Mate for the Feral Barbarians

Scarlett Grove




  Mate For The Feral Barbarians

  Celestial Mates

  Scarlett Grove

  Contents

  Chapter 1

  Chapter 2

  Chapter 3

  Chapter 4

  Chapter 5

  Chapter 6

  Chapter 7

  Chapter 8

  Chapter 9

  Chapter 10

  Chapter 11

  Chapter 12

  Chapter 13

  Chapter 14

  Chapter 15

  Chapter 16

  Chapter 17

  Chapter 18

  Chapter 19

  Chapter 20

  Chapter 21

  Chapter 22

  Chapter 23

  Chapter 24

  About Celestial Mates

  About Scarlett Grove

  For updates on Celestial Mates books CLICK the image above.

  Copyright © 2016 by Scarlett Grove

  All rights reserved.

  No part of this book may be reproduced in any form or by any electronic or mechanical means, including information storage and retrieval systems, without written permission from the author, except for the use of brief quotations in a book review.

  Join Scarlett Grove’s Newsletter For New Release Notifications.

  CLICK- NEWSLETTER

  1

  Kimmy Simms-Earth Girl

  Tonight had to be the worst date in the history of the world’s worst dates. It ranked up there in at least the top ten. I should know, too. I’ve been on at least three of those top ten. That’s right. I, Kimmy Simms, have been cursed with the world’s worst dates.

  After slipping out of my too-expensive-for-bad-dates pumps, I trudged into the kitchen and flung open the freezer. Thank God and everything that’s holy that I still had a pint of Ben and Jerry’s Cherry Garcia left in there.
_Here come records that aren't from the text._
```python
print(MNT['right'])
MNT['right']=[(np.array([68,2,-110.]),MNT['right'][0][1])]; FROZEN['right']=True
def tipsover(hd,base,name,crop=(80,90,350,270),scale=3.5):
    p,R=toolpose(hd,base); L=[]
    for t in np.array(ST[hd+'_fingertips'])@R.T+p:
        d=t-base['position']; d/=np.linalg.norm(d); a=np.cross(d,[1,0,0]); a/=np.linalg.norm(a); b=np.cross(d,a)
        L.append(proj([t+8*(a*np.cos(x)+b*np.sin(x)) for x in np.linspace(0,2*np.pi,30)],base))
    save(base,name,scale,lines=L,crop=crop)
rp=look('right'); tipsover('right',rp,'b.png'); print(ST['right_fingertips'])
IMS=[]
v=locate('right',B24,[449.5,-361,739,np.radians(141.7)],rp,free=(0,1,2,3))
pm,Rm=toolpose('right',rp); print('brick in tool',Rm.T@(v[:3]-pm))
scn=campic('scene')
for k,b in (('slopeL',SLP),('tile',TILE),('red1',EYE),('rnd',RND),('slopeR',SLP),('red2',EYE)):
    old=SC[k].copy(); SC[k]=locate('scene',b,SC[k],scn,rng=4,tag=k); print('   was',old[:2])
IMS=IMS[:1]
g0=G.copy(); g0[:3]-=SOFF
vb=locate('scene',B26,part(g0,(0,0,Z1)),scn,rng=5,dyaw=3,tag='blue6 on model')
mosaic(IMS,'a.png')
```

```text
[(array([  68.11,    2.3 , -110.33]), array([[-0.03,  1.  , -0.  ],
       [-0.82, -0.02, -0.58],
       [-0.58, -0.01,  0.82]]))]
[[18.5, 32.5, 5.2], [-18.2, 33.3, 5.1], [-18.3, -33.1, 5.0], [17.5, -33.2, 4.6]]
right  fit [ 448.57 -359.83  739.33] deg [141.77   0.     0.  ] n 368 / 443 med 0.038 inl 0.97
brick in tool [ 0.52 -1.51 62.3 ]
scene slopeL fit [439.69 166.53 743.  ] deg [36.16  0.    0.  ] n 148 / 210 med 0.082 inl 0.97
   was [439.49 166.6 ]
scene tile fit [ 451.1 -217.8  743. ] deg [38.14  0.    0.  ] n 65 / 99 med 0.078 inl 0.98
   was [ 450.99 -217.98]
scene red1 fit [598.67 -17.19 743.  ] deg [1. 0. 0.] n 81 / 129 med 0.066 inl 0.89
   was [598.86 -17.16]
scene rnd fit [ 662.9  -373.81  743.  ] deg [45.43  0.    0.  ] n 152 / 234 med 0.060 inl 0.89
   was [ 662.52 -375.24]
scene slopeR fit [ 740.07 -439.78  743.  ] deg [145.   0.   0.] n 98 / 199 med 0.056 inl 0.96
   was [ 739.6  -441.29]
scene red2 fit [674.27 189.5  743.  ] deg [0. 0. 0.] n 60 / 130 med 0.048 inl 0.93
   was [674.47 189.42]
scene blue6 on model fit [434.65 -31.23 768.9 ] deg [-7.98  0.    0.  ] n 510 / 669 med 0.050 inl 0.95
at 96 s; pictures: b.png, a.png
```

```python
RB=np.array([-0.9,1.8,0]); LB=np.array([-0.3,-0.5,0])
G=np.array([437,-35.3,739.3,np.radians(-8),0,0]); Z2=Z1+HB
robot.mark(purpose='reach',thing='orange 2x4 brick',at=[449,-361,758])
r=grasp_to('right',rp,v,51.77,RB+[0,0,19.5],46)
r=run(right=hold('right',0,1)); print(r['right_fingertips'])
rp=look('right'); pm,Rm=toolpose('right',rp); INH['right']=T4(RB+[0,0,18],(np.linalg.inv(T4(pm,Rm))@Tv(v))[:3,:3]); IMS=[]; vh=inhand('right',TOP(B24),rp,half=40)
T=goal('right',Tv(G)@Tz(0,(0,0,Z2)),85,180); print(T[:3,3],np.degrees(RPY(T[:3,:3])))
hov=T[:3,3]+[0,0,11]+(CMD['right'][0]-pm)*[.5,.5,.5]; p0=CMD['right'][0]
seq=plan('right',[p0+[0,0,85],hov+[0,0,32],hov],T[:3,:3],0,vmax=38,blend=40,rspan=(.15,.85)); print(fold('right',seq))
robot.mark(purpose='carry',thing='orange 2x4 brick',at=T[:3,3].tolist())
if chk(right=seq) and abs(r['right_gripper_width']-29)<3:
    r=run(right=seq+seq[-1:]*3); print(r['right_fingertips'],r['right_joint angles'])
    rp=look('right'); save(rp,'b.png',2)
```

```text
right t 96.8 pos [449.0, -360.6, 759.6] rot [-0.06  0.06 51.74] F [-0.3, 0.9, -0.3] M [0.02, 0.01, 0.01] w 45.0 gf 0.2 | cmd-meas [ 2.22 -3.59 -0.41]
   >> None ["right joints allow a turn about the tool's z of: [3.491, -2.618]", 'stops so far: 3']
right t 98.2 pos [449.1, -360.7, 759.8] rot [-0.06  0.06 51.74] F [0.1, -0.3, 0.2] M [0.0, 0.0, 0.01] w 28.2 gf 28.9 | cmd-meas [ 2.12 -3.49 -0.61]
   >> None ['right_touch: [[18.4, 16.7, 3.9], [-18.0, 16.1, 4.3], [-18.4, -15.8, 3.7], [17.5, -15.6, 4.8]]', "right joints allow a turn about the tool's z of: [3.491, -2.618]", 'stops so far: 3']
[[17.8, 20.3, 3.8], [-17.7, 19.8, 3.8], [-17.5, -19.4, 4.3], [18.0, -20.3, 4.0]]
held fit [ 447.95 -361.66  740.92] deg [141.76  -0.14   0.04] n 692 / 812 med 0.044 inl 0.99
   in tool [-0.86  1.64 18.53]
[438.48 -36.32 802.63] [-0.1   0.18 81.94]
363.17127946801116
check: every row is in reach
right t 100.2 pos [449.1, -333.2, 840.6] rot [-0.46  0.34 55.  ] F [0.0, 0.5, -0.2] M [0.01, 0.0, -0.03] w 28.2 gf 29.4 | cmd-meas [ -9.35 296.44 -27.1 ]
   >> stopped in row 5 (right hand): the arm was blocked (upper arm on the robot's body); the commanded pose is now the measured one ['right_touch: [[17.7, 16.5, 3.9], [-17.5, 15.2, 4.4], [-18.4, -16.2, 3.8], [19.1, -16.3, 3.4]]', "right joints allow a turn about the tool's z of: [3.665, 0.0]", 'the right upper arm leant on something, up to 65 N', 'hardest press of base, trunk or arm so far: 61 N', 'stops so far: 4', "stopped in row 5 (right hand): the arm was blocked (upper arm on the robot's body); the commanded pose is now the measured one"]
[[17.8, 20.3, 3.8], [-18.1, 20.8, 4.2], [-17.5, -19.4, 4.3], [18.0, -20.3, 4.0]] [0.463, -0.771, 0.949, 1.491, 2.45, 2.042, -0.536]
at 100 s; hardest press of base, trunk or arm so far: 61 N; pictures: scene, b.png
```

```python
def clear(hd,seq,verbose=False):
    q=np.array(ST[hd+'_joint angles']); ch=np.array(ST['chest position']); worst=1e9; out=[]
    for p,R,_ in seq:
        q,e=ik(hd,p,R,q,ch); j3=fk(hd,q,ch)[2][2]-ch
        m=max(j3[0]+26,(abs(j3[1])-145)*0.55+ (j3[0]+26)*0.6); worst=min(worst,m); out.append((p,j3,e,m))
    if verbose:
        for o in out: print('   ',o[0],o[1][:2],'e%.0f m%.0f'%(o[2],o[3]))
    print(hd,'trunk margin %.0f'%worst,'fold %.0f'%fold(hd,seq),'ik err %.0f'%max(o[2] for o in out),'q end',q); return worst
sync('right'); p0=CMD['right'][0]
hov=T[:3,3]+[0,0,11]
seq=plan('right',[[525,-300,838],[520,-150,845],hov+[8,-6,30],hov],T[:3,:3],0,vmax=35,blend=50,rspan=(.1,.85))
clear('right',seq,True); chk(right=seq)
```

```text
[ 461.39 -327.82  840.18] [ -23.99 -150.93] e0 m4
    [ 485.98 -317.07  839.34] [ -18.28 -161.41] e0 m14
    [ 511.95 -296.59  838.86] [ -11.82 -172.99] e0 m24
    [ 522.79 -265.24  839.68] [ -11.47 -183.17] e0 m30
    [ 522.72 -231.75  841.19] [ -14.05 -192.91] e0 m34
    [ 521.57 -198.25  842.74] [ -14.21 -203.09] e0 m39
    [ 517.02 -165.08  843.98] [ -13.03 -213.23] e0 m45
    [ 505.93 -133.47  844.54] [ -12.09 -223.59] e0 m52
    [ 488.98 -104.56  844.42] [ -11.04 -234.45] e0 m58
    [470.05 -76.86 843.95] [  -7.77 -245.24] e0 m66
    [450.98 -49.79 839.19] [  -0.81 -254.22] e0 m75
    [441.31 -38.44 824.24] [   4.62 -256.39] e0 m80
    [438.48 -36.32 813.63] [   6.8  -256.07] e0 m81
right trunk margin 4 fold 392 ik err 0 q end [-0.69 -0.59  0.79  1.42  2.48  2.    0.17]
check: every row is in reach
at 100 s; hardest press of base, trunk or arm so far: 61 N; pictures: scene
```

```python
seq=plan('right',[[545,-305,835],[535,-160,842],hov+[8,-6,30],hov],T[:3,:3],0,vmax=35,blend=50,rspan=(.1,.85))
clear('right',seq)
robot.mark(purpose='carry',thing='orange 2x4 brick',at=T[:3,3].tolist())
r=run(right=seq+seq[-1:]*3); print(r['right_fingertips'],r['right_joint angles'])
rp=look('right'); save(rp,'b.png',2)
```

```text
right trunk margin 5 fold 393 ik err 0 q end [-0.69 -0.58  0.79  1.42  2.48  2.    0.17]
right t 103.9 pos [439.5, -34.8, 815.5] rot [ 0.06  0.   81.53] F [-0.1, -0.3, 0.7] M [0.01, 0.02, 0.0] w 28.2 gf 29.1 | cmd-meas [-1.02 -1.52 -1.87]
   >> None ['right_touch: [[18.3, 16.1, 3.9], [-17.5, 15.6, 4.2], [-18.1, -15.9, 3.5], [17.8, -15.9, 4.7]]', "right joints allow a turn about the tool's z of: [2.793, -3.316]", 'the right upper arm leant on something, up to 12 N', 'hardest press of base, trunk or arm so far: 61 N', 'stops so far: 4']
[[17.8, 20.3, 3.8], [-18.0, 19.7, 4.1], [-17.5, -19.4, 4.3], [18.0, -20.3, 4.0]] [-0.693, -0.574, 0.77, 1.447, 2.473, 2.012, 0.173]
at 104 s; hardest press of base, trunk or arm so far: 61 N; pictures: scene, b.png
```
  I might have died otherwise after a night like tonight. I grabbed the pint and a large spoon and headed to the living room. There had to be some soul food, good girl wronged, Lifetime TV movie on television right now. For my sanity’s sake.

  I picked up the remote and clicked on the TV, flipping through the channels until I saw the sweet sight of a glittery romcom made just for me.

  I groaned with relief and peeled back the lid of my ice cream salvation, and shoved a huge spoonful of creamy goodness into my mouth. Once I was placated by full fat cream and sugar, I was ready to reflect on my evening from hell.

  First, the guy, who was supposedly the ‘gentleman’s gentleman’, had showed up for our date at the seafood restaurant twenty minutes late.

  I’d already partaken in one too many glasses of wine by the time he’d arrived. My limit on dates was usually one, and I’d already had two. What else was I supposed to do while waiting at our table like an idiot? If not for the wine menu, I might have just left.

  And believe me, I should have.

  So when this ‘gentleman’s gentleman’ arrived, I was feeling pretty good. But the second he laid eyes on me and sat down, he gave me a look like he’d been deceived.

  “You looked much thinner in your profile picture,” he said.

  That was literally THE first thing this d-bag said to me. Granted, the picture was from two years ago, and yes I’ve put on a few pounds, but you would too if you worked where I work.

  Anyway, after blowing off his rude statement and ordering another glass of wine to go with my fettuccini, I tried to save the evening, for some reason.

  “You said you’re in sales,” I said to him over my third glass of merlot.

  “I’m the owner of Hank’s Used Auto down on fifty-third.”

  “Oh, I’ve seen your ads on television. So funny,” I said with a laugh.

  He hadn’t mentioned it in his profile, but I guessed he was afraid he’d be swamped with ladies who got all wet over used car salesmen on dating websites.

  He looked a lot like Hank from the ads but a lot less like the svelte man I’d seen on his profile. Hank was definitely not six feet tall. And he definitely did not have a full head of hair.

  When the waiter arrived with our meals, I hungrily twirled up the fettuccini noodles in my shrimp alfredo and shoved it in my mouth. I was starving. Talking to assholes does that to me.

  “I can’t get over how different you look from in your picture,” he said again, cracking his lobster claw like a pansy.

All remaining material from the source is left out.